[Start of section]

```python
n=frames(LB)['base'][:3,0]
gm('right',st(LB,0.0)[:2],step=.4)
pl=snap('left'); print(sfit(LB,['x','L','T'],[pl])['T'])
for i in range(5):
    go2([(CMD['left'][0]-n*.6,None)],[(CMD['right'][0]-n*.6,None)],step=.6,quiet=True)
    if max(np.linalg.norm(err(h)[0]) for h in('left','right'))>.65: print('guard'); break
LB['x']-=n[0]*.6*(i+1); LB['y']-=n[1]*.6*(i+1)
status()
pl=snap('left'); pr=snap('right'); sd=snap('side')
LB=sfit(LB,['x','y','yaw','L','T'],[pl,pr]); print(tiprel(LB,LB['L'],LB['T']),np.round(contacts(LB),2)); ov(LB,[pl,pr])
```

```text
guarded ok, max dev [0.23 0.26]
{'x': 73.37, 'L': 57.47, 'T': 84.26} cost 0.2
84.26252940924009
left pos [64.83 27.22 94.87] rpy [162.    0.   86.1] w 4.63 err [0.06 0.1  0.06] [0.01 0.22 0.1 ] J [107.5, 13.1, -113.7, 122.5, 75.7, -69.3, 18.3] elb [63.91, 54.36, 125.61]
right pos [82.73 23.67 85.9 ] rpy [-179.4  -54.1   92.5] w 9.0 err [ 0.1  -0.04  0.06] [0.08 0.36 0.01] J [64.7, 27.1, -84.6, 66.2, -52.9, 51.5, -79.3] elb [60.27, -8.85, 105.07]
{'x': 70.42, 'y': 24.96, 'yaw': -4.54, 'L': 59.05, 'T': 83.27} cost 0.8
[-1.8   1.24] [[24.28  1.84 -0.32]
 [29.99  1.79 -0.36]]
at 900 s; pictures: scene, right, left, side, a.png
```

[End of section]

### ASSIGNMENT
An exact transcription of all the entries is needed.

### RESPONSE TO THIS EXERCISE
```python
n=frames(LB)['base'][:3,0]
gm('right',st(LB,0.0)[:2],step=.4)
pl=snap('left'); print(sfit(LB,['x','L','T'],[pl])['T'])
for i in range(5):
    go2([(CMD['left'][0]-n*.6,None)],[(CMD['right'][0]-n*.6,None)],step=.6,quiet=True)
    if max(np.linalg.norm(err(h)[0]) for h in('left','right'))>.65: print('guard'); break
LB['x']-=n[0]*.6*(i+1); LB['y']-=n[1]*.6*(i+1)
status()
pl=snap('left'); pr=snap('right'); sd=snap('side')
LB=sfit(LB,['x','y','yaw','L','T'],[pl,pr]); print(tiprel(LB,LB['L'],LB['T']),np.round(contacts(LB),2)); ov(LB,[pl,pr])
```

```text
guarded ok, max dev [0.23 0.26]
{'x': 73.37, 'L': 57.47, 'T': 84.26} cost 0.2
84.26252940924009
left pos [64.83 27.22 94.87] rpy [162.    0.   86.1] w 4.63 err [0.06 0.1  0.06] [0.01 0.22 0.1 ] J [107.5, 13.1, -113.7, 122.5, 75.7, -69.3, 18.3] elb [63.91, 54.36, 125.61]
right pos [82.73 23.67 85.9 ] rpy [-179.4  -54.1   92.5] w 9.0 err [ 0.1  -0.04  0.06] [0.08 0.36 0.01] J [64.7, 27.1, -84.6, 66.2, -52.9, 51.5, -79.3] elb [60.27, -8.85, 105.07]
{'x': 70.42, 'y': 24.96, 'yaw': -4.54, 'L': 59.05, 'T': 83.27} cost 0.8
[-1.8   1.24] [[24.28  1.84 -0.32]
 [29.99  1.79 -0.36]]
at 900 s; pictures: scene, right, left, side, a.png
```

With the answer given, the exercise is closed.